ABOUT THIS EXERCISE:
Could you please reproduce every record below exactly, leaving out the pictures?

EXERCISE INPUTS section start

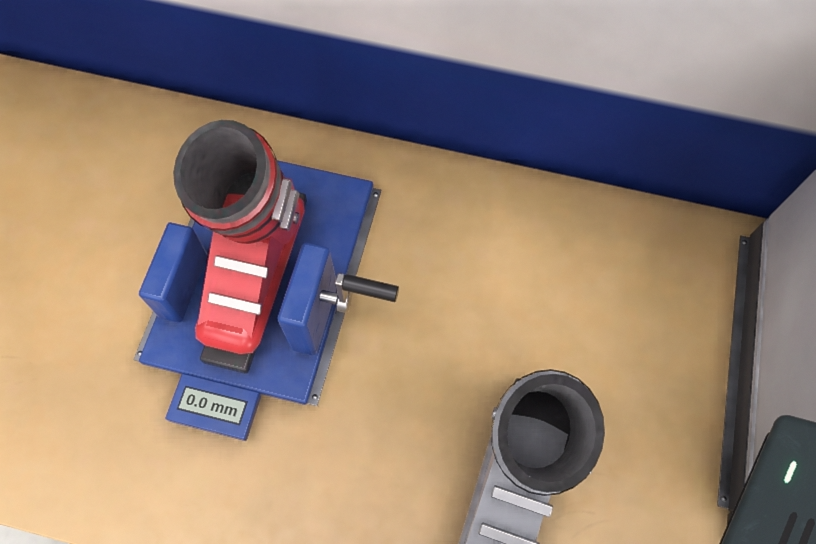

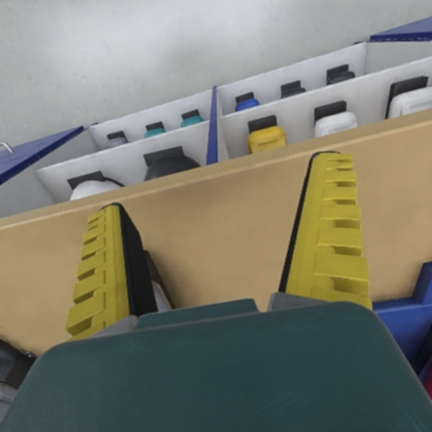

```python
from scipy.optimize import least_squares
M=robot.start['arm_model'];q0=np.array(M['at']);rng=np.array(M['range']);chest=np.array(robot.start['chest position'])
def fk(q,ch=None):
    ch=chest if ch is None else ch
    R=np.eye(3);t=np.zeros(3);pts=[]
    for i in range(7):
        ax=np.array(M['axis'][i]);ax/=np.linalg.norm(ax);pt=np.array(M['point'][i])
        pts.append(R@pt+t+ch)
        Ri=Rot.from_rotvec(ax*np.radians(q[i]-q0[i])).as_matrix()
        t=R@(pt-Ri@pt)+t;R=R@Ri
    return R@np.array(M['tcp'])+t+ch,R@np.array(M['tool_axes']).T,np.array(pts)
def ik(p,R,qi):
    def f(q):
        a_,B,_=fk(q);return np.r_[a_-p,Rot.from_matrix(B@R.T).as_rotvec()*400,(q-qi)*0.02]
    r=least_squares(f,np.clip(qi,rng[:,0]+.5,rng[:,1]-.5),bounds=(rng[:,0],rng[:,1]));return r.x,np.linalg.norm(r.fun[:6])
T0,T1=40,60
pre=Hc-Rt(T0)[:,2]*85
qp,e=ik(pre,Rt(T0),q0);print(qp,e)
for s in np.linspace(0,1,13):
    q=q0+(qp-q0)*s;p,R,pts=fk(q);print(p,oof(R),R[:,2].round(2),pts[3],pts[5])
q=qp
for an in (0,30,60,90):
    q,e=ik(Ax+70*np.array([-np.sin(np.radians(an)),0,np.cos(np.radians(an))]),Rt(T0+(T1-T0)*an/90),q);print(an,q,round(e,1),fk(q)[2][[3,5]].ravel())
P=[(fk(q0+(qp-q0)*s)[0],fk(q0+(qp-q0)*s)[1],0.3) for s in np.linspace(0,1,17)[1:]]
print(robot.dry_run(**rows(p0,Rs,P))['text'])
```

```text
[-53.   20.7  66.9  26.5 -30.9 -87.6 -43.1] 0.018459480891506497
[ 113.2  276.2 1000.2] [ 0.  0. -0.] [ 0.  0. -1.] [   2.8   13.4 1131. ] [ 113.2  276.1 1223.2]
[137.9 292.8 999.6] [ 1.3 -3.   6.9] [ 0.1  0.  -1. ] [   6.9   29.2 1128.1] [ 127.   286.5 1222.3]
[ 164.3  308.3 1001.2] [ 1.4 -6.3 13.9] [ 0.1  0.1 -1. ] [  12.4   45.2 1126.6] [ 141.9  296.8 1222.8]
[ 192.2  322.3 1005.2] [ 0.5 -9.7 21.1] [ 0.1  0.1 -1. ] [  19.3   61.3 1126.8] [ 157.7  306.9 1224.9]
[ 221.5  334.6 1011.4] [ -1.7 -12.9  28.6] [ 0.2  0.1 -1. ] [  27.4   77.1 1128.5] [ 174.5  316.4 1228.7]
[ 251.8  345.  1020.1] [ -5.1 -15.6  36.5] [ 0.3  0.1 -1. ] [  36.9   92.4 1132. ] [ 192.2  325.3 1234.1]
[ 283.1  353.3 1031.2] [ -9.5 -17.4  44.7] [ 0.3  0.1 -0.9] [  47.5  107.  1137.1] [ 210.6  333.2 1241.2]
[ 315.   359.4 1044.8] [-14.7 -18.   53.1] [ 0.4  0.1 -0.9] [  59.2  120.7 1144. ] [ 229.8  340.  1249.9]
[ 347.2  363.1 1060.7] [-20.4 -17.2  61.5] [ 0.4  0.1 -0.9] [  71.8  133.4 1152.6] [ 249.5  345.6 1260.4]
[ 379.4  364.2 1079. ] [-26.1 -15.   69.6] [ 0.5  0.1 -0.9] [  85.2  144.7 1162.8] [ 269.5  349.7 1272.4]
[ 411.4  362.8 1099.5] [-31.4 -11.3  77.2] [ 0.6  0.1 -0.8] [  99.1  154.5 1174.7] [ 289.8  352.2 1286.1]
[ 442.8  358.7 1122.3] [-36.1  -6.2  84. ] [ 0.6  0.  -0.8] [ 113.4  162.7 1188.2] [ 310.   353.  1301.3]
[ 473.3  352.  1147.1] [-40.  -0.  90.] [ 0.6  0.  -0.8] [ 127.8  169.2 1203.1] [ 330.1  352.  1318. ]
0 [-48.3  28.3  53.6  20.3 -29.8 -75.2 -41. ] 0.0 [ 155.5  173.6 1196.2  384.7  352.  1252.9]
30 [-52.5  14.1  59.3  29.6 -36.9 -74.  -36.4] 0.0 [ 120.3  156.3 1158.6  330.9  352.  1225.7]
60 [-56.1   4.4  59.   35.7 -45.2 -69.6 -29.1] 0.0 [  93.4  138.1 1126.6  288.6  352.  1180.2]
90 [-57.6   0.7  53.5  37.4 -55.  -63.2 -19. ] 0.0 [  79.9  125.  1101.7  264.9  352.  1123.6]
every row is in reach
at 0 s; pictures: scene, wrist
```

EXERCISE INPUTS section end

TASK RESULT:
```python
from scipy.optimize import least_squares
M=robot.start['arm_model'];q0=np.array(M['at']);rng=np.array(M['range']);chest=np.array(robot.start['chest position'])
def fk(q,ch=None):
    ch=chest if ch is None else ch
    R=np.eye(3);t=np.zeros(3);pts=[]
    for i in range(7):
        ax=np.array(M['axis'][i]);ax/=np.linalg.norm(ax);pt=np.array(M['point'][i])
        pts.append(R@pt+t+ch)
        Ri=Rot.from_rotvec(ax*np.radians(q[i]-q0[i])).as_matrix()
        t=R@(pt-Ri@pt)+t;R=R@Ri
    return R@np.array(M['tcp'])+t+ch,R@np.array(M['tool_axes']).T,np.array(pts)
def ik(p,R,qi):
    def f(q):
        a_,B,_=fk(q);return np.r_[a_-p,Rot.from_matrix(B@R.T).as_rotvec()*400,(q-qi)*0.02]
    r=least_squares(f,np.clip(qi,rng[:,0]+.5,rng[:,1]-.5),bounds=(rng[:,0],rng[:,1]));return r.x,np.linalg.norm(r.fun[:6])
T0,T1=40,60
pre=Hc-Rt(T0)[:,2]*85
qp,e=ik(pre,Rt(T0),q0);print(qp,e)
for s in np.linspace(0,1,13):
    q=q0+(qp-q0)*s;p,R,pts=fk(q);print(p,oof(R),R[:,2].round(2),pts[3],pts[5])
q=qp
for an in (0,30,60,90):
    q,e=ik(Ax+70*np.array([-np.sin(np.radians(an)),0,np.cos(np.radians(an))]),Rt(T0+(T1-T0)*an/90),q);print(an,q,round(e,1),fk(q)[2][[3,5]].ravel())
P=[(fk(q0+(qp-q0)*s)[0],fk(q0+(qp-q0)*s)[1],0.3) for s in np.linspace(0,1,17)[1:]]
print(robot.dry_run(**rows(p0,Rs,P))['text'])
```

```text
[-53.   20.7  66.9  26.5 -30.9 -87.6 -43.1] 0.018459480891506497
[ 113.2  276.2 1000.2] [ 0.  0. -0.] [ 0.  0. -1.] [   2.8   13.4 1131. ] [ 113.2  276.1 1223.2]
[137.9 292.8 999.6] [ 1.3 -3.   6.9] [ 0.1  0.  -1. ] [   6.9   29.2 1128.1] [ 127.   286.5 1222.3]
[ 164.3  308.3 1001.2] [ 1.4 -6.3 13.9] [ 0.1  0.1 -1. ] [  12.4   45.2 1126.6] [ 141.9  296.8 1222.8]
[ 192.2  322.3 1005.2] [ 0.5 -9.7 21.1] [ 0.1  0.1 -1. ] [  19.3   61.3 1126.8] [ 157.7  306.9 1224.9]
[ 221.5  334.6 1011.4] [ -1.7 -12.9  28.6] [ 0.2  0.1 -1. ] [  27.4   77.1 1128.5] [ 174.5  316.4 1228.7]
[ 251.8  345.  1020.1] [ -5.1 -15.6  36.5] [ 0.3  0.1 -1. ] [  36.9   92.4 1132. ] [ 192.2  325.3 1234.1]
[ 283.1  353.3 1031.2] [ -9.5 -17.4  44.7] [ 0.3  0.1 -0.9] [  47.5  107.  1137.1] [ 210.6  333.2 1241.2]
[ 315.   359.4 1044.8] [-14.7 -18.   53.1] [ 0.4  0.1 -0.9] [  59.2  120.7 1144. ] [ 229.8  340.  1249.9]
[ 347.2  363.1 1060.7] [-20.4 -17.2  61.5] [ 0.4  0.1 -0.9] [  71.8  133.4 1152.6] [ 249.5  345.6 1260.4]
[ 379.4  364.2 1079. ] [-26.1 -15.   69.6] [ 0.5  0.1 -0.9] [  85.2  144.7 1162.8] [ 269.5  349.7 1272.4]
[ 411.4  362.8 1099.5] [-31.4 -11.3  77.2] [ 0.6  0.1 -0.8] [  99.1  154.5 1174.7] [ 289.8  352.2 1286.1]
[ 442.8  358.7 1122.3] [-36.1  -6.2  84. ] [ 0.6  0.  -0.8] [ 113.4  162.7 1188.2] [ 310.   353.  1301.3]
[ 473.3  352.  1147.1] [-40.  -0.  90.] [ 0.6  0.  -0.8] [ 127.8  169.2 1203.1] [ 330.1  352.  1318. ]
0 [-48.3  28.3  53.6  20.3 -29.8 -75.2 -41. ] 0.0 [ 155.5  173.6 1196.2  384.7  352.  1252.9]
30 [-52.5  14.1  59.3  29.6 -36.9 -74.  -36.4] 0.0 [ 120.3  156.3 1158.6  330.9  352.  1225.7]
60 [-56.1   4.4  59.   35.7 -45.2 -69.6 -29.1] 0.0 [  93.4  138.1 1126.6  288.6  352.  1180.2]
90 [-57.6   0.7  53.5  37.4 -55.  -63.2 -19. ] 0.0 [  79.9  125.  1101.7  264.9  352.  1123.6]
every row is in reach
at 0 s; pictures: scene, wrist
```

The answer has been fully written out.